私は国旗というものにあまり感慨を覚えない人なので、
この作品の肝でもある“この写真でこれだけ国民が盛り上がるという雰囲気”が
正直あまり分からなかったです。
でも、そんな異常な全国民をも狂わす雰囲気こそが
戦争なのかも知れないなと思いました。
さすがはイーストウッド監督だなあと考えさせられる作品でした。
次の「硫黄島からの手紙」は辛いでしょうけれど楽しみです。

追伸 私も「プライベート・ライアン」はキツ過ぎました(^^;)
by non_0101 (2006-11-19 12:34) 

Catcat44

nonさん、いらっしゃいませ!
nice&コメント&TBとありがとうございます。
多分、アメリカ人には、日本人が理解できない“愛国心”みたいのがあるのじゃないですかね。星条旗もその象徴って事で、そうなるのではないかと。
感覚は違うのでしょうけど、日の丸も、まぁ似たようなものなのかな?
クリント・イーストウッド監督が、人間ドラマに強い方で、本当に良かったと思ってます。
「硫黄島からの手紙」もうすぐですね。
by Catcat44 (2006-11-19 16:43) 

クリス

こんにちは!
私も、意外と残るものがなかったなぁ・・・と感じた映画でした。バランスがとれてる代わりに、どれも描写が浅かったような。
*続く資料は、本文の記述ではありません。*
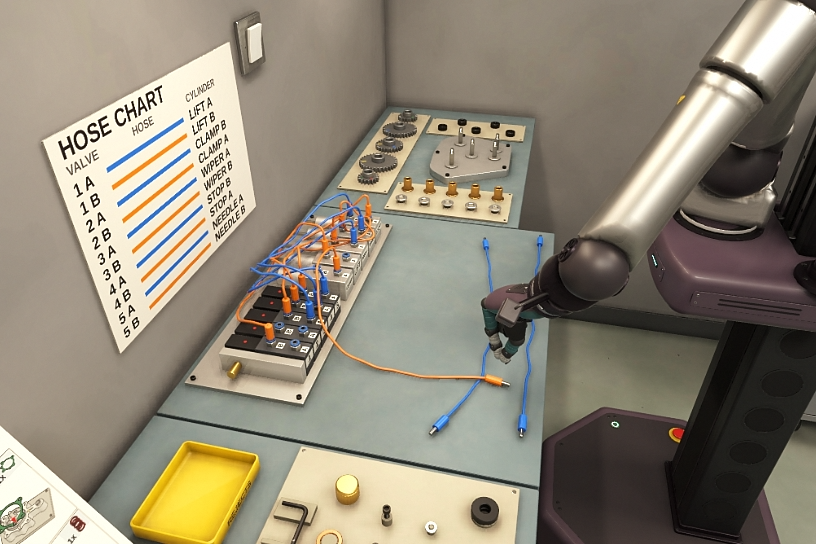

よく思い出せば、エピソードの一つ一つが考えさせられるものなんですよね。
トラバさせて頂きまーす♪
by クリス (2006-11-20 16:49) 

Catcat44

蟻銀さん、nice!&コメ&TBと、ありがとうございます!
そうですねぇ、うわ~っと押し寄せるような感動がある、そういう類の映画ではなかったですよね。
白いすり鉢山の形をしたデザートに、真っ赤なストロベリーソースがかかるシーンとか、吐き気がするくらい、おぞましい描写なのですけど、全部が集まると、なんか薄まっちゃった気がするのですよね。
アイラの気持ちが強すぎて、ドクの存在が薄くなった気もするし。